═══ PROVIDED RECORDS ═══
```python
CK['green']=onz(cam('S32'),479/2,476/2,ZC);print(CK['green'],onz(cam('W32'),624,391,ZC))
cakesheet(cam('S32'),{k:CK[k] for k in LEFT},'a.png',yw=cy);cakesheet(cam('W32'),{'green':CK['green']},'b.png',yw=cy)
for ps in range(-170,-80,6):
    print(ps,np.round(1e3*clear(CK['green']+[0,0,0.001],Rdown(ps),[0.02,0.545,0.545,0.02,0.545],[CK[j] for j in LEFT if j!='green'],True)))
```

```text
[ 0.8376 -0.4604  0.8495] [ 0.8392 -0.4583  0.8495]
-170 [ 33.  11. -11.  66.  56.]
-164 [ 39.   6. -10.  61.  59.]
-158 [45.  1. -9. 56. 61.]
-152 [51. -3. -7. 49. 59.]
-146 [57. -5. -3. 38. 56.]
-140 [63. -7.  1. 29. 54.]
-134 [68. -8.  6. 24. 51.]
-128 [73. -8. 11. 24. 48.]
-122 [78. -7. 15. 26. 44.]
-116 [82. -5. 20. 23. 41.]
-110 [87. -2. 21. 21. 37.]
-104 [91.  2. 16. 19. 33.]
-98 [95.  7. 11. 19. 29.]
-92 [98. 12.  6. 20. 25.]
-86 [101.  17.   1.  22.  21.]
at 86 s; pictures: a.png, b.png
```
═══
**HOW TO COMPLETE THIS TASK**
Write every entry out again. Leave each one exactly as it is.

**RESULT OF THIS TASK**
```python
CK['green']=onz(cam('S32'),479/2,476/2,ZC);print(CK['green'],onz(cam('W32'),624,391,ZC))
cakesheet(cam('S32'),{k:CK[k] for k in LEFT},'a.png',yw=cy);cakesheet(cam('W32'),{'green':CK['green']},'b.png',yw=cy)
for ps in range(-170,-80,6):
    print(ps,np.round(1e3*clear(CK['green']+[0,0,0.001],Rdown(ps),[0.02,0.545,0.545,0.02,0.545],[CK[j] for j in LEFT if j!='green'],True)))
```

```text
[ 0.8376 -0.4604  0.8495] [ 0.8392 -0.4583  0.8495]
-170 [ 33.  11. -11.  66.  56.]
-164 [ 39.   6. -10.  61.  59.]
-158 [45.  1. -9. 56. 61.]
-152 [51. -3. -7. 49. 59.]
-146 [57. -5. -3. 38. 56.]
-140 [63. -7.  1. 29. 54.]
-134 [68. -8.  6. 24. 51.]
-128 [73. -8. 11. 24. 48.]
-122 [78. -7. 15. 26. 44.]
-116 [82. -5. 20. 23. 41.]
-110 [87. -2. 21. 21. 37.]
-104 [91.  2. 16. 19. 33.]
-98 [95.  7. 11. 19. 29.]
-92 [98. 12.  6. 20. 25.]
-86 [101.  17.   1.  22.  21.]
at 86 s; pictures: a.png, b.png
```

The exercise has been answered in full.